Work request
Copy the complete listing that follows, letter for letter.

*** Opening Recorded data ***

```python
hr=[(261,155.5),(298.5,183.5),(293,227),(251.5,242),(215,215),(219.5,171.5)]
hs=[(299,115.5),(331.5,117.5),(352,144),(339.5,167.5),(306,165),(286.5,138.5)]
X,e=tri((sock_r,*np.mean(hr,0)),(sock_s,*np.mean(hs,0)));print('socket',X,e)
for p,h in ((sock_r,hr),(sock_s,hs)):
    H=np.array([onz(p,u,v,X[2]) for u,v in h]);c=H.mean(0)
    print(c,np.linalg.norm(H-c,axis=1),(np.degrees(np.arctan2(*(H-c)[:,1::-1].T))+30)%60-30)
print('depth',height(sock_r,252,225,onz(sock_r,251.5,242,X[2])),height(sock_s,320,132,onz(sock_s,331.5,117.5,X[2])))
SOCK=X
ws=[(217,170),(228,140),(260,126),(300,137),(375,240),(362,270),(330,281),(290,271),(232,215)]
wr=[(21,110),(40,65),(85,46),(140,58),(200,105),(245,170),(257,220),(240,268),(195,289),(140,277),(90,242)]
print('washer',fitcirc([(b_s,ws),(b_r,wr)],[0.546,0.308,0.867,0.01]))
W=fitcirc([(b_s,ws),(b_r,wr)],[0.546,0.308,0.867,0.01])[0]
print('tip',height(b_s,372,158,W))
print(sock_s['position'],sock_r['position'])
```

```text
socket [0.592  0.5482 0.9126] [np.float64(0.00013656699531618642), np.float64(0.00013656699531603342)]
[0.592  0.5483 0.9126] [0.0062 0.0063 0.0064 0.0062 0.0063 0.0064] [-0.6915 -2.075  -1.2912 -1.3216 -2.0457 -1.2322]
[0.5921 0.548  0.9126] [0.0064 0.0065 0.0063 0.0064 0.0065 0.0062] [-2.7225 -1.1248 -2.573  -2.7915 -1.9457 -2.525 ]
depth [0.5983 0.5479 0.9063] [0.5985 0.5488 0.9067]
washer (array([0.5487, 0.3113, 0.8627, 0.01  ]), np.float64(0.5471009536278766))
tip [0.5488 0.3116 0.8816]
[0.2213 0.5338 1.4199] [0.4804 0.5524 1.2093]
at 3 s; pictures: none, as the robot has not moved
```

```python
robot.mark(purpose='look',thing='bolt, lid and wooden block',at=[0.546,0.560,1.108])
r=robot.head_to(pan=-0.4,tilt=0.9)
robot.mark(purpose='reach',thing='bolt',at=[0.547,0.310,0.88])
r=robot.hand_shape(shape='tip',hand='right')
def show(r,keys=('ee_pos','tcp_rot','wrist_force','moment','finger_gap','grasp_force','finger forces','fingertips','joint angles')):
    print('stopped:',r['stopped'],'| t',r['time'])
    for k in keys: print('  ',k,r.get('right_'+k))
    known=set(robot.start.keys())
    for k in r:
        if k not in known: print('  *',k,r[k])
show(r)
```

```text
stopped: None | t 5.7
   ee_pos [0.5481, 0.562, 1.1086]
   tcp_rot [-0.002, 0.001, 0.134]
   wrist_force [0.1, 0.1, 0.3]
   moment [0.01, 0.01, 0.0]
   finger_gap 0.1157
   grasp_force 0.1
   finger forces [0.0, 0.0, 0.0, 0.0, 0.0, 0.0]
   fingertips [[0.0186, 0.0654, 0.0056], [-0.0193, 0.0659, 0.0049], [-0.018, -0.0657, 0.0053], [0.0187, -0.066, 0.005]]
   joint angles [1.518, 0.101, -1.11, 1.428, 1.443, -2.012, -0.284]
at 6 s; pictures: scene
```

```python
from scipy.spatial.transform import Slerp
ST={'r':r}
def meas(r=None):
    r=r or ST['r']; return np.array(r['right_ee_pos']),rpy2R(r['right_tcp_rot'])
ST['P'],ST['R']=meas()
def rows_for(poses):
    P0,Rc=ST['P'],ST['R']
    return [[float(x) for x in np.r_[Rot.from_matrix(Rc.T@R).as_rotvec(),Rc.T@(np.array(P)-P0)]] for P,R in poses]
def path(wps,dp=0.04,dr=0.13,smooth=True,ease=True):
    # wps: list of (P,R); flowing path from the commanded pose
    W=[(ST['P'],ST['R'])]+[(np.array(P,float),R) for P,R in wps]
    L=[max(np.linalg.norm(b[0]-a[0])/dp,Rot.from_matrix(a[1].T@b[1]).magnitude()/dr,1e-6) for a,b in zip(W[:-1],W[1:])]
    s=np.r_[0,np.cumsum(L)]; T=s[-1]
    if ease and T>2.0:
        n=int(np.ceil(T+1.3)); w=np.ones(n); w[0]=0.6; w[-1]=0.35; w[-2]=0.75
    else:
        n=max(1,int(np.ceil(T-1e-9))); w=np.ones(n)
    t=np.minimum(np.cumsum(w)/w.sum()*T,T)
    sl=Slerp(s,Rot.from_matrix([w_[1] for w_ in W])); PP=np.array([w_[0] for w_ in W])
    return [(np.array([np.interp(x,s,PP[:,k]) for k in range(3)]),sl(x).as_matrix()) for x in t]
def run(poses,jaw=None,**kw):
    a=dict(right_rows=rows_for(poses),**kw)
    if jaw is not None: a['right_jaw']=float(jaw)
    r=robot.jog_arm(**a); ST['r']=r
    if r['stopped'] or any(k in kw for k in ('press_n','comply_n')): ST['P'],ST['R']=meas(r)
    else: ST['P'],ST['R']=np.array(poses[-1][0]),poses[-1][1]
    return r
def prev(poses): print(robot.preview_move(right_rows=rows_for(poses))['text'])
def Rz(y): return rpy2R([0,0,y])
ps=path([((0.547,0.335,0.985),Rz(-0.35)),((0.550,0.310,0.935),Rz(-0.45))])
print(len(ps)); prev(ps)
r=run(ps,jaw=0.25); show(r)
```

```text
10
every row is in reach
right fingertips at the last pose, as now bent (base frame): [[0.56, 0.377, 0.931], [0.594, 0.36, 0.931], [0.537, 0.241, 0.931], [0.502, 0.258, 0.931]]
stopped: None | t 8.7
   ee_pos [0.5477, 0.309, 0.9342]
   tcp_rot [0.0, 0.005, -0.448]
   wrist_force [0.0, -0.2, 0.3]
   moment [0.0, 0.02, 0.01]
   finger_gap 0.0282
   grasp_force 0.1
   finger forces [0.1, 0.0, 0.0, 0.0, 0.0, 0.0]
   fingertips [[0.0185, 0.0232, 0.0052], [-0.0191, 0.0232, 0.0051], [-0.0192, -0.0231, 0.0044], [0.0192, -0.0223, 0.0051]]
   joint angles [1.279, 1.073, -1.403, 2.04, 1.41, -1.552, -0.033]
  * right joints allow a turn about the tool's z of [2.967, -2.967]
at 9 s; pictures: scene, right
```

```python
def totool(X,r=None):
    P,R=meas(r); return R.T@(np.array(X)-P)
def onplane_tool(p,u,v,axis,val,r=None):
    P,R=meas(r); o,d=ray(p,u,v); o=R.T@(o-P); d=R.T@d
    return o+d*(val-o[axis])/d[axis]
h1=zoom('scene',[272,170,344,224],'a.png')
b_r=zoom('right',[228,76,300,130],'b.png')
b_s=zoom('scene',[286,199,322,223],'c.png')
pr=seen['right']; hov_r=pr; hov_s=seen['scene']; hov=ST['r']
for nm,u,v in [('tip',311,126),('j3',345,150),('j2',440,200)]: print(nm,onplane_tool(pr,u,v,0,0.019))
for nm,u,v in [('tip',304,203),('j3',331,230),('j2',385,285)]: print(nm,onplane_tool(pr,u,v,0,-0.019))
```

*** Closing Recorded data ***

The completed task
```python
hr=[(261,155.5),(298.5,183.5),(293,227),(251.5,242),(215,215),(219.5,171.5)]
hs=[(299,115.5),(331.5,117.5),(352,144),(339.5,167.5),(306,165),(286.5,138.5)]
X,e=tri((sock_r,*np.mean(hr,0)),(sock_s,*np.mean(hs,0)));print('socket',X,e)
for p,h in ((sock_r,hr),(sock_s,hs)):
    H=np.array([onz(p,u,v,X[2]) for u,v in h]);c=H.mean(0)
    print(c,np.linalg.norm(H-c,axis=1),(np.degrees(np.arctan2(*(H-c)[:,1::-1].T))+30)%60-30)
print('depth',height(sock_r,252,225,onz(sock_r,251.5,242,X[2])),height(sock_s,320,132,onz(sock_s,331.5,117.5,X[2])))
SOCK=X
ws=[(217,170),(228,140),(260,126),(300,137),(375,240),(362,270),(330,281),(290,271),(232,215)]
wr=[(21,110),(40,65),(85,46),(140,58),(200,105),(245,170),(257,220),(240,268),(195,289),(140,277),(90,242)]
print('washer',fitcirc([(b_s,ws),(b_r,wr)],[0.546,0.308,0.867,0.01]))
W=fitcirc([(b_s,ws),(b_r,wr)],[0.546,0.308,0.867,0.01])[0]
print('tip',height(b_s,372,158,W))
print(sock_s['position'],sock_r['position'])
```

```text
socket [0.592  0.5482 0.9126] [np.float64(0.00013656699531618642), np.float64(0.00013656699531603342)]
[0.592  0.5483 0.9126] [0.0062 0.0063 0.0064 0.0062 0.0063 0.0064] [-0.6915 -2.075  -1.2912 -1.3216 -2.0457 -1.2322]
[0.5921 0.548  0.9126] [0.0064 0.0065 0.0063 0.0064 0.0065 0.0062] [-2.7225 -1.1248 -2.573  -2.7915 -1.9457 -2.525 ]
depth [0.5983 0.5479 0.9063] [0.5985 0.5488 0.9067]
washer (array([0.5487, 0.3113, 0.8627, 0.01  ]), np.float64(0.5471009536278766))
tip [0.5488 0.3116 0.8816]
[0.2213 0.5338 1.4199] [0.4804 0.5524 1.2093]
at 3 s; pictures: none, as the robot has not moved
```

```python
robot.mark(purpose='look',thing='bolt, lid and wooden block',at=[0.546,0.560,1.108])
r=robot.head_to(pan=-0.4,tilt=0.9)
robot.mark(purpose='reach',thing='bolt',at=[0.547,0.310,0.88])
r=robot.hand_shape(shape='tip',hand='right')
def show(r,keys=('ee_pos','tcp_rot','wrist_force','moment','finger_gap','grasp_force','finger forces','fingertips','joint angles')):
    print('stopped:',r['stopped'],'| t',r['time'])
    for k in keys: print('  ',k,r.get('right_'+k))
    known=set(robot.start.keys())
    for k in r:
        if k not in known: print('  *',k,r[k])
show(r)
```

```text
stopped: None | t 5.7
   ee_pos [0.5481, 0.562, 1.1086]
   tcp_rot [-0.002, 0.001, 0.134]
   wrist_force [0.1, 0.1, 0.3]
   moment [0.01, 0.01, 0.0]
   finger_gap 0.1157
   grasp_force 0.1
   finger forces [0.0, 0.0, 0.0, 0.0, 0.0, 0.0]
   fingertips [[0.0186, 0.0654, 0.0056], [-0.0193, 0.0659, 0.0049], [-0.018, -0.0657, 0.0053], [0.0187, -0.066, 0.005]]
   joint angles [1.518, 0.101, -1.11, 1.428, 1.443, -2.012, -0.284]
at 6 s; pictures: scene
```

```python
from scipy.spatial.transform import Slerp
ST={'r':r}
def meas(r=None):
    r=r or ST['r']; return np.array(r['right_ee_pos']),rpy2R(r['right_tcp_rot'])
ST['P'],ST['R']=meas()
def rows_for(poses):
    P0,Rc=ST['P'],ST['R']
    return [[float(x) for x in np.r_[Rot.from_matrix(Rc.T@R).as_rotvec(),Rc.T@(np.array(P)-P0)]] for P,R in poses]
def path(wps,dp=0.04,dr=0.13,smooth=True,ease=True):
    # wps: list of (P,R); flowing path from the commanded pose
    W=[(ST['P'],ST['R'])]+[(np.array(P,float),R) for P,R in wps]
    L=[max(np.linalg.norm(b[0]-a[0])/dp,Rot.from_matrix(a[1].T@b[1]).magnitude()/dr,1e-6) for a,b in zip(W[:-1],W[1:])]
    s=np.r_[0,np.cumsum(L)]; T=s[-1]
    if ease and T>2.0:
        n=int(np.ceil(T+1.3)); w=np.ones(n); w[0]=0.6; w[-1]=0.35; w[-2]=0.75
    else:
        n=max(1,int(np.ceil(T-1e-9))); w=np.ones(n)
    t=np.minimum(np.cumsum(w)/w.sum()*T,T)
    sl=Slerp(s,Rot.from_matrix([w_[1] for w_ in W])); PP=np.array([w_[0] for w_ in W])
    return [(np.array([np.interp(x,s,PP[:,k]) for k in range(3)]),sl(x).as_matrix()) for x in t]
def run(poses,jaw=None,**kw):
    a=dict(right_rows=rows_for(poses),**kw)
    if jaw is not None: a['right_jaw']=float(jaw)
    r=robot.jog_arm(**a); ST['r']=r
    if r['stopped'] or any(k in kw for k in ('press_n','comply_n')): ST['P'],ST['R']=meas(r)
    else: ST['P'],ST['R']=np.array(poses[-1][0]),poses[-1][1]
    return r
def prev(poses): print(robot.preview_move(right_rows=rows_for(poses))['text'])
def Rz(y): return rpy2R([0,0,y])
ps=path([((0.547,0.335,0.985),Rz(-0.35)),((0.550,0.310,0.935),Rz(-0.45))])
print(len(ps)); prev(ps)
r=run(ps,jaw=0.25); show(r)
```

```text
10
every row is in reach
right fingertips at the last pose, as now bent (base frame): [[0.56, 0.377, 0.931], [0.594, 0.36, 0.931], [0.537, 0.241, 0.931], [0.502, 0.258, 0.931]]
stopped: None | t 8.7
   ee_pos [0.5477, 0.309, 0.9342]
   tcp_rot [0.0, 0.005, -0.448]
   wrist_force [0.0, -0.2, 0.3]
   moment [0.0, 0.02, 0.01]
   finger_gap 0.0282
   grasp_force 0.1
   finger forces [0.1, 0.0, 0.0, 0.0, 0.0, 0.0]
   fingertips [[0.0185, 0.0232, 0.0052], [-0.0191, 0.0232, 0.0051], [-0.0192, -0.0231, 0.0044], [0.0192, -0.0223, 0.0051]]
   joint angles [1.279, 1.073, -1.403, 2.04, 1.41, -1.552, -0.033]
  * right joints allow a turn about the tool's z of [2.967, -2.967]
at 9 s; pictures: scene, right
```

```python
def totool(X,r=None):
    P,R=meas(r); return R.T@(np.array(X)-P)
def onplane_tool(p,u,v,axis,val,r=None):
    P,R=meas(r); o,d=ray(p,u,v); o=R.T@(o-P); d=R.T@d
    return o+d*(val-o[axis])/d[axis]
h1=zoom('scene',[272,170,344,224],'a.png')
b_r=zoom('right',[228,76,300,130],'b.png')
b_s=zoom('scene',[286,199,322,223],'c.png')
pr=seen['right']; hov_r=pr; hov_s=seen['scene']; hov=ST['r']
for nm,u,v in [('tip',311,126),('j3',345,150),('j2',440,200)]: print(nm,onplane_tool(pr,u,v,0,0.019))
for nm,u,v in [('tip',304,203),('j3',331,230),('j2',385,285)]: print(nm,onplane_tool(pr,u,v,0,-0.019))
```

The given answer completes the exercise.